Paarden hebben een veel beter reukvermogen dan wij mensen. Als je ooit een paard hebt bereden op het pad dat zijn hoofd liet hangen om zijn weg te vinden omdat andere paarden op hetzelfde pad zijn geweest, weet je dat ze veel meer informatie uit een geur halen dan wij. Ze zijn niet zo goed in geurherkenning als een hond, maar ze kunnen roofdieren en andere paarden herkennen aan hun geur.
Het lange hoofd van het paard betekent dat het een vrij grote neusholte heeft. Hun flexibele neusgaten flakkeren als ze een geur inademen waarin ze geïnteresseerd zijn. Dit deel van hun ademhalingssysteem bestaat uit kraakbeen. In de neusholte bevinden zich structuren die neusschelpbeenderen worden genoemd. Deze structuren zorgen ervoor dat de ingeademde lucht gaat roeren. Dit verwarmt zowel de lucht als de geuren verspreiden. Receptoren in de neusholte bevinden zich aan de bovenkant en vanwege de grootte van het paardenhoofd zijn er verhoudingsgewijs veel receptoren.
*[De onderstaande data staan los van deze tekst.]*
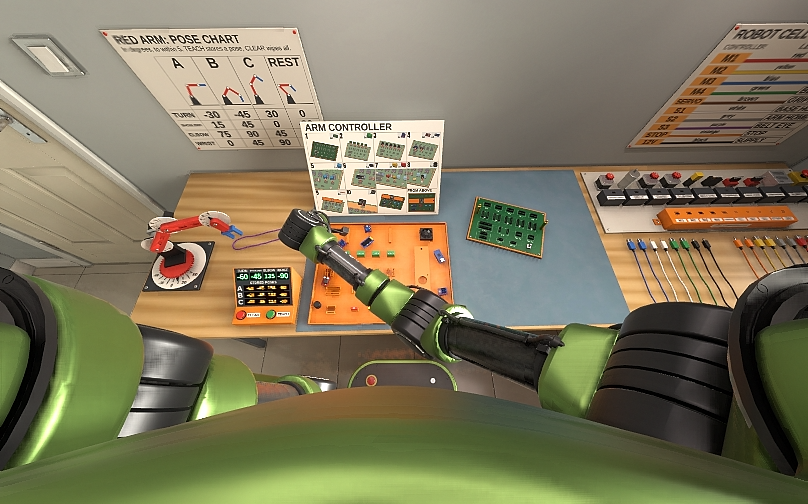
Paarden hebben ook een vomeronasaal orgaan of Jacobson's orgel dat feromonen van het andere geslacht en andere geuren waarneemt. Het is het vomeronasale orgaan dat het paard kan triggeren als het iets ruikt, het hoofd opheft en de lippen naar achteren trekt. Dit wordt een Flehman-reactie genoemd en men gelooft dat dit helpt om de geur op het vomeronasale orgaan te concentreren. Alle geslachten doen dit, maar het wordt het meest gezien bij hengsten die mest snuiven, mogelijk om de reproductieve status van een merrie te verwerken. Flehman komt van een Duits woord, dat de boventanden draagt. Veel andere diersoorten, waaronder katten, geiten en panda's, doen dit ook.
Wanneer een veulen pasgeboren is, zal de merrie het met haar tong verzorgen en de geur leren. Dit helpt de merrie zich ermee te binden en het in een groep te herkennen. Deze geuridentiteit is zo belangrijk voor merries, en veulens die moederdieren koesteren, kunnen worden aangemoedigd om een veulen te adopteren door het in te wrijven met de mest- of zweetgeur van de merrie. Experimenten met veulens die hun reukvermogen hebben gehad.
Wanneer paarden elkaar voor het eerst ontmoeten, raken ze vaak neuzen aan of snuiven ze zachtjes voordat ze gillen of zelfs trappen uitwisselen om te bepalen waar ze zich in de pikorde bevinden. Honden krijgen veel informatie door aan elkaars achterkant te ruiken wanneer ze elkaar voor het eerst ontmoeten, en paarden doen dit ook, hoewel ze er niet zo direct over zijn. Je paard kan nieuwe mensen bekijken door ze goed te snuffelen. Het is moeilijk om precies te zeggen welke informatie ze verzamelen, maar aangezien hun prioriteit het identificeren van roofdieren is, kunnen ze beslissen of je vriend of vijand bent.
Er zijn echter aanwijzingen dat paarden de mest van andere paarden kunnen herkennen. In het onderzoek leken paarden de meeste aandacht te schenken aan de mest van andere paarden die agressief tegen hen waren geweest.
Sommige paarden zullen bezwaar maken tegen een bepaalde geur en reageren met angst. Dit kan te maken hebben met een eerdere negatieve ervaring, of het nu iets direct met de geur te maken had of niet. Veel mensen beweren dat hun paarden gebieden kunnen ruiken die zijn bewoond door beren of andere roofdieren. Dit is een oerzintuig dat hen ooit veilig hield toen ze dreigden een maaltijd te worden.
Er wordt ook aangenomen dat paarden de geur van voedsel en water herkennen. Ze kunnen de geur detecteren van supplementen of medicijnen die verborgen zijn in hun voedsel en die voor ons geen geur hebben of gemaskeerd zijn met andere geuren.